Nora wrinkled her nose. “Pay me back by never calling me that name again. I hated it when I was thirteen, and I loathe it now.”

“It’s cute. Okay. I’ll save it for when I can embarrass you in company.”

“Go ahead. I’ll retaliate. What was it they used to call you in middle school…?”

“Before we go any further, I should tell you that the pay will be shit. Really shit. I’d go so far as to say insultingly shit. Which is why I’ve been struggling to find anyone to take the job.”

“Will the pay remain shit, or is there the possibility of improvement if things get better?”

“Nora, if you help me before I lose it all, I’ll make you a partner. I said that without wincing, and that fucking migraine of a pink pillow is pulsing in my peripheral vision. That is how serious I am.”

“All right. Let’s do this.” She had a job!

Anna cheered and threw her arms around Nora. Then she patted her back and tried to pull away. “All right. Hug’s over. Come on. Jesus. Might I suggest you make getting a dog a priority? You nearly broke a rib.”

Nora forced a smile, and cleared her throat. “Yeah. Good idea. I’ll do that.”

As Anna turned to collect her purse and iPhone, Nora blinked her eyes rapidly, stupid eyes she felt filling with tears.

“I have to go, but—” Anna said, and did a double take when she saw Nora’s face. “No. Oh, no. Don’t you do it. Don’t you dare cry.”

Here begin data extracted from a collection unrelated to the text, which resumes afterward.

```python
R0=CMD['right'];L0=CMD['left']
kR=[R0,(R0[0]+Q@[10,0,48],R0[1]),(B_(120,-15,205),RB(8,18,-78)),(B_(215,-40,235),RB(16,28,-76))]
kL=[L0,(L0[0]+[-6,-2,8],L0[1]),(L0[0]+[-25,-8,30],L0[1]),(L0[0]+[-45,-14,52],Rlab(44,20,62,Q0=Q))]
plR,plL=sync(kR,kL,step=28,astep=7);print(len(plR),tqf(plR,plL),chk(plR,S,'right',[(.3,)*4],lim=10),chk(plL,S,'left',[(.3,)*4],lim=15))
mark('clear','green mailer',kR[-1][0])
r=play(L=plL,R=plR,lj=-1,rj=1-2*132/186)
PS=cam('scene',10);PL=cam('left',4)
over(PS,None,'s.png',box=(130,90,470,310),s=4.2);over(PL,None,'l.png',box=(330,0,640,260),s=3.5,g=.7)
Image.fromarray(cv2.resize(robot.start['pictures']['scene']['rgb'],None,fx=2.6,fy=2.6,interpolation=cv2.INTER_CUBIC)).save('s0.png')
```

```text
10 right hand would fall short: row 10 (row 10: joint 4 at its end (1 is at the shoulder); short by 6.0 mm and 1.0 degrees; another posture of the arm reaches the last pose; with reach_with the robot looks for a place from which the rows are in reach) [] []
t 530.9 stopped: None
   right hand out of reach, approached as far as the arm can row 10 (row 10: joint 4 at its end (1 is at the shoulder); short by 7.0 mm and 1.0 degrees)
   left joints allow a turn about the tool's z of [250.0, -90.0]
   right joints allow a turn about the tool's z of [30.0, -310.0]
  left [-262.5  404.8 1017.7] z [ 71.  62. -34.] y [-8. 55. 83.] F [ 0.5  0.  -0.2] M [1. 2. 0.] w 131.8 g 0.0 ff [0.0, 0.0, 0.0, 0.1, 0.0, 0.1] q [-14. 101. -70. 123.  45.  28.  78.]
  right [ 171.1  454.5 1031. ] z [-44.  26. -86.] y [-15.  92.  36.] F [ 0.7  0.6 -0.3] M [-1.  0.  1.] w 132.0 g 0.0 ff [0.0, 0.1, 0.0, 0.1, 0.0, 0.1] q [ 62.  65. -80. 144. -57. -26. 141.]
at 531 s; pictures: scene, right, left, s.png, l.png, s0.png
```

“I’m not going to cry. See you soon. Great to catch up.” Sniffing, she pushed Anna toward the door.

“Nora. Don’t cry.”

“Then stop looking at me!”

“Right. I forgot.” Anna covered her eyes, Tiffany charm bracelet jingling. “Got it together? I worry about you—”

“Stop it, you monster! You know the rules. Don’t look at me and don’t be nice! You know that makes it worse!”

Always had. The instant someone offered her sympathy, she turned into a sobbing, out-of-control mess.

She was not proud of this.

“Okay, jeez. You are so emotional.” Anna uncovered her eyes, reached out, and gave Nora a gentle slap. “There. Better?”

“Yes.”

“Good, because I don’t think I can slap you any harder. Come here.” She pulled Nora in for another quick hug. “I’ve got, ugh, a thousand things to do this afternoon, but you and I are going out to dinner tonight to celebrate your new life, and your new job. I’ll give you the lowdown on the client I’m trying to land. Let me rephrase that. The client I have to land. He’s some millionaire tech guy and he’s gone through five designers in three months. Word is, he’s a nightmare to work with.”

“Shit pay and a nightmare client?” Nora said. “I can’t wait.”